Christopher Emanuel met his white girlfriend at work, and after asking for her phone number a few times, he was eventually successful. According to a story by Kevin Noble Maillard at The Atlantic, what happened next was pretty straight forward. Friendship led to a relationship and that relationship eventually resulted in a beautiful baby girl.
This may’ve been a fairytale ending except for the fact that the girl’s parents were out of town for the summer during much of the pregnancy, and when they returned home, wanted nothing to do with their daughter’s half “n*****” baby.
Emanuel, 25, says when he and his girlfriend learned that she was pregnant, they made a doctor’s appointment and began planning a family. All of those dreams ended when the woman’s mother came home and learned from neighbors about her daughter’s pregnancy.

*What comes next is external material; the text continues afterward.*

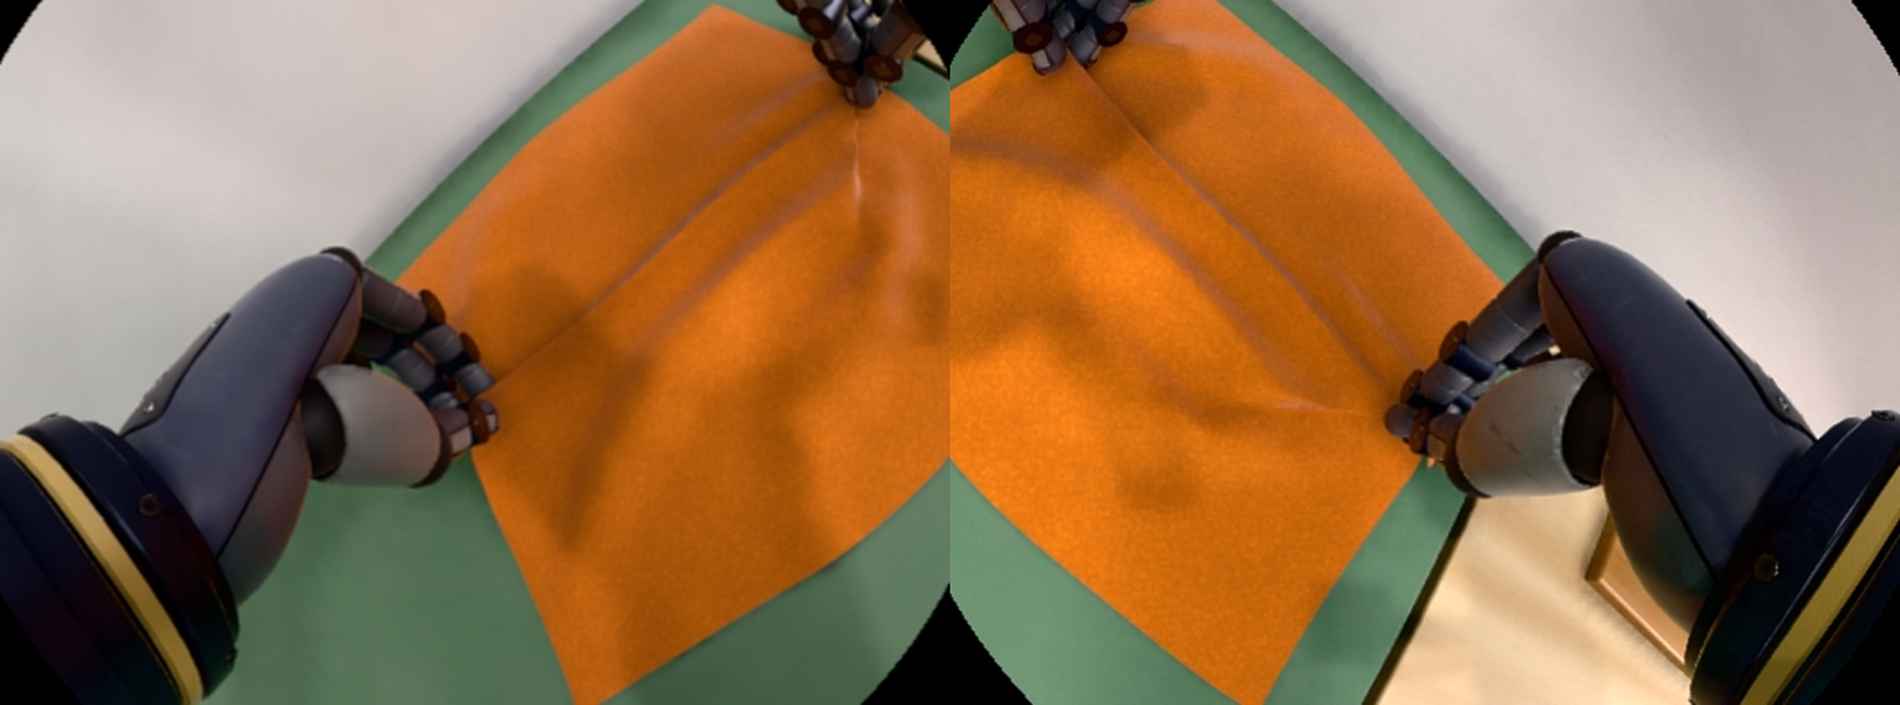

“You’re pregnant by a n*****. You should be ashamed of yourself,” the mother told her daughter, who then called Emanuel crying. Even though Emanuel’s girlfriend promised she would give the child to him before giving it up for adoption, Emanuel later learned that she’d lied. She was planning on giving away his daughter and, thanks to the law, Emanuel’s life would be thrown into a tailspin.

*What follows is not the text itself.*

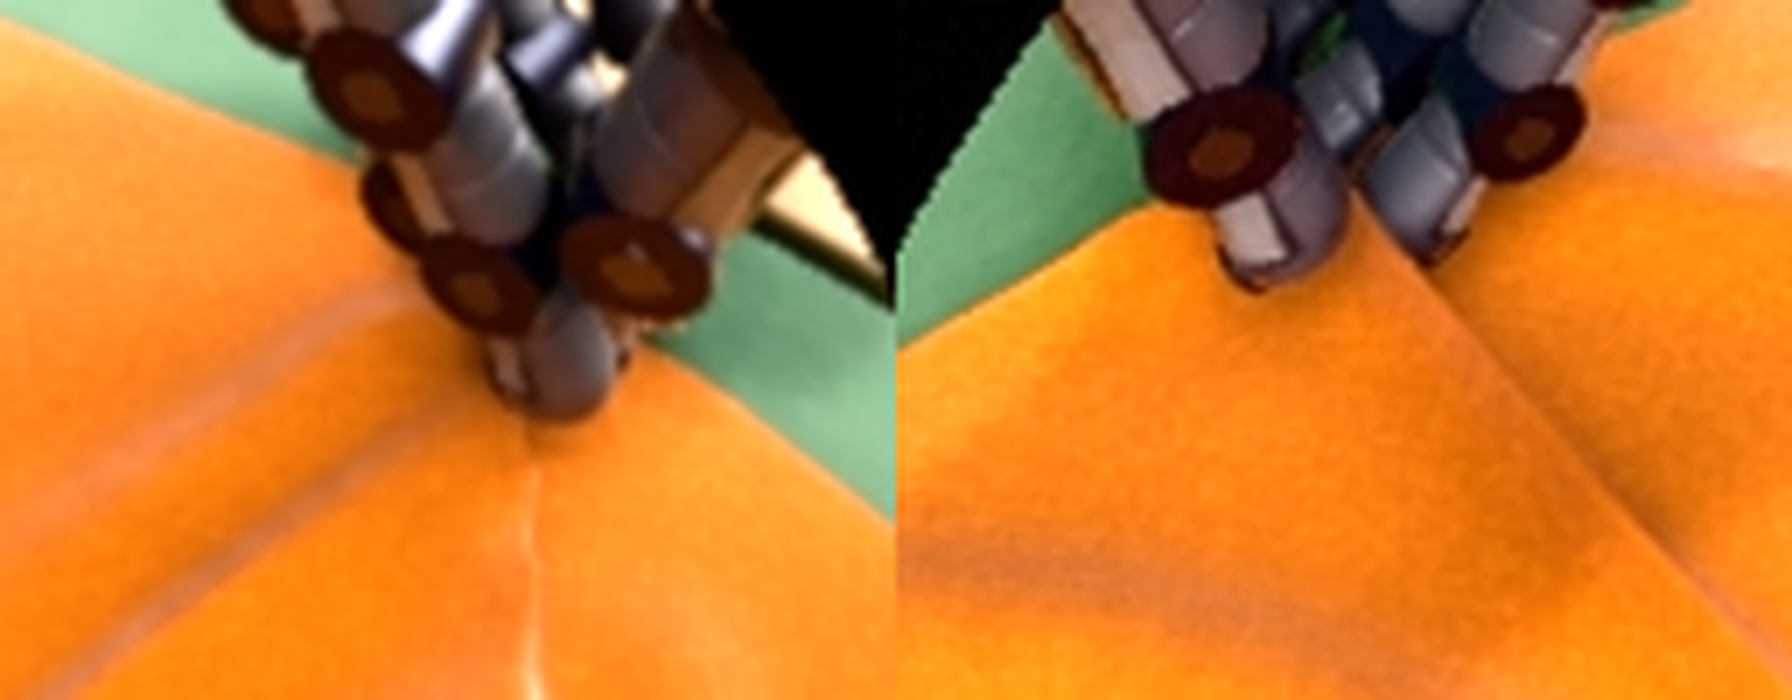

Even though Emanuel’s girlfriend texted him and exchanged “I love yous” with him regularly, he would soon learn what was being planned behind his back:
The next day, on Saturday, February 22, a private investigator showed up at Emanuel’s home and served him with notice papers. “An adoption proceeding was filed in Greenville County on February 19, 2014, and you are the putative father of a Caucasian/African-American female child born at Aiken Hospital on February 11, 2014,” the papers stated. His daughter had been born the day after the ice storm. The notice did not give any specifics about the adoption—he didn’t know who had his daughter, or where they were. Just the day before, his girlfriend had texted, “The baby is still in my belly.”
While the child’s mother was steadily telling Emanuel that she was still pregnant and he would see his child, it turns out she’d already selected adoptive parents and was moving to have the child taken away from him.
Emanuel filed an objection to the adoption:
“I am contesting the adoption proceedings … my girlfriend said she had not dilated and would be induced … we talked on a daily basis … she advised me the baby was in her stomach … a private investigator served a summons paper … I was unaware of the proceedings.” Still, his daughter Skylar’s out of state adoption was approved. Skylar’s mother had told the adoptive couple that she was unable to parent the child and that the adoptive father wasn’t around.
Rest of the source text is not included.